Taiwan's festivals reward the traveller who shows up curious and a little flexible — ready to follow the firecrackers down a side street or join a crowd watching lanterns climb into the dark. Lock in your dates, book your transport early, and keep your phone connected so you never miss a schedule change or a wrong turn. With a working data connection in your pocket, you are free to chase the lanterns, the drums, and the dragon boats wherever they lead.
Frequently Asked Questions
When is the Pingxi Sky Lantern Festival held?
The Pingxi Sky Lantern Festival takes place around the Lantern Festival, on the 15th day of the first lunar month — roughly two weeks after Lunar New Year, usually in February. Because it follows the lunar calendar, the exact Gregorian date changes each year, so confirm the official date and the year's release venue (which rotates between sites like Pingxi and Shifen) before you book.
What closes during Lunar New Year in Taiwan?
Many small restaurants, family-run shops, and some attractions close for several days around Lunar New Year, especially on New Year's Eve and the first day or two. Convenience stores, department stores, and major tourist sites generally stay open. High Speed Rail and intercity train tickets sell out early due to mass internal travel, so book transport as soon as seats are released.
Can I release a sky lantern in Taiwan outside the festival?

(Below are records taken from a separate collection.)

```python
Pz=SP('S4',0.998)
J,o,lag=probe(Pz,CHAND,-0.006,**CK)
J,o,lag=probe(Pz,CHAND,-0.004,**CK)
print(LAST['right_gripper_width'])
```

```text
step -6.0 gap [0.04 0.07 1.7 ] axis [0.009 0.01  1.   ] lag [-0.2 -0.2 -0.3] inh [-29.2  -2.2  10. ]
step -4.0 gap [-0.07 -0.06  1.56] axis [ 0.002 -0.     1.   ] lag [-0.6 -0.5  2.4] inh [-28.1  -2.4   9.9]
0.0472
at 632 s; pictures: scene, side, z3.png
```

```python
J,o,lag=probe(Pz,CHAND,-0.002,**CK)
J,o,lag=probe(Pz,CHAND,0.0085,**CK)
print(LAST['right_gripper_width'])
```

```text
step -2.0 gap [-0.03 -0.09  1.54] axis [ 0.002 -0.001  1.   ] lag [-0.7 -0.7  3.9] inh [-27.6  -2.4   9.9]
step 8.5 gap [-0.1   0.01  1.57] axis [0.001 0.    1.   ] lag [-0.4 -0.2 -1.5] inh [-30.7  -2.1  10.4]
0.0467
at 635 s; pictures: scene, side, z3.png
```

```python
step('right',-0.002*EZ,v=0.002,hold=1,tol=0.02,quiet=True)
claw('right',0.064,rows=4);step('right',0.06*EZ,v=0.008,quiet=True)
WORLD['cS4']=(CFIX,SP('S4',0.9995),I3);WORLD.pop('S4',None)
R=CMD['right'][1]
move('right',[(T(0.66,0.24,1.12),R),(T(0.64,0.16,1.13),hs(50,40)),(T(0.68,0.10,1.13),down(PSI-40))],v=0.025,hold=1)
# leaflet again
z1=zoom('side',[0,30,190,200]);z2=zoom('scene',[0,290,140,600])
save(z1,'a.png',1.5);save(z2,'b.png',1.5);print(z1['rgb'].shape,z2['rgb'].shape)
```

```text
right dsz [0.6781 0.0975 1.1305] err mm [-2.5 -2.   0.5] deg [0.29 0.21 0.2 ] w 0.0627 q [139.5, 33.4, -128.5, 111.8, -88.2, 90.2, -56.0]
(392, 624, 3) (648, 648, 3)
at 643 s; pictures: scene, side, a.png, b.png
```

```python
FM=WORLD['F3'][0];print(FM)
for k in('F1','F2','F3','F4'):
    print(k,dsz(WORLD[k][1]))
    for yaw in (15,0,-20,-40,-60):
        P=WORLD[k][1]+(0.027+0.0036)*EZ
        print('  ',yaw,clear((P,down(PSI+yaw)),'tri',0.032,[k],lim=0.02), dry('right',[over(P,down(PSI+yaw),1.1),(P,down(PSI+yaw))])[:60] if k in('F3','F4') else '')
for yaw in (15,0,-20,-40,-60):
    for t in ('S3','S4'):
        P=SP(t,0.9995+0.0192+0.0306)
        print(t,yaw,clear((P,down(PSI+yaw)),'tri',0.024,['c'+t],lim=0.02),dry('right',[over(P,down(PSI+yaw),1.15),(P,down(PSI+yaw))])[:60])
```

Yes. You can write wishes on a paper lantern and release it year-round in towns like Shifen and Pingxi in New Taipei, where vendors set you up right by the railway tracks. Visiting on a normal day means far smaller crowds than the main Lantern Festival release, making it a relaxed alternative if you cannot time your trip to the festival itself.
What is the Mazu pilgrimage and when does it happen?
The Mazu pilgrimage is one of the world's largest religious processions, honouring Mazu, the goddess of the sea. The famous Dajia procession departs from Jenn Lann Temple in Taichung, usually in spring around the third lunar month (often March to April), and travels several hundred kilometres over more than a week with temple rituals, performances, firecrackers, and free food stalls along the route.
Do Taiwan's festivals follow the lunar or Gregorian calendar?
Most of Taiwan's major festivals — Lunar New Year, the Lantern Festival, the Mazu pilgrimage, Dragon Boat, and Mid-Autumn — follow the lunar calendar, so their dates shift by several weeks each year on the Gregorian calendar. Always check the exact dates for your specific travel year before booking flights, trains, or accommodation.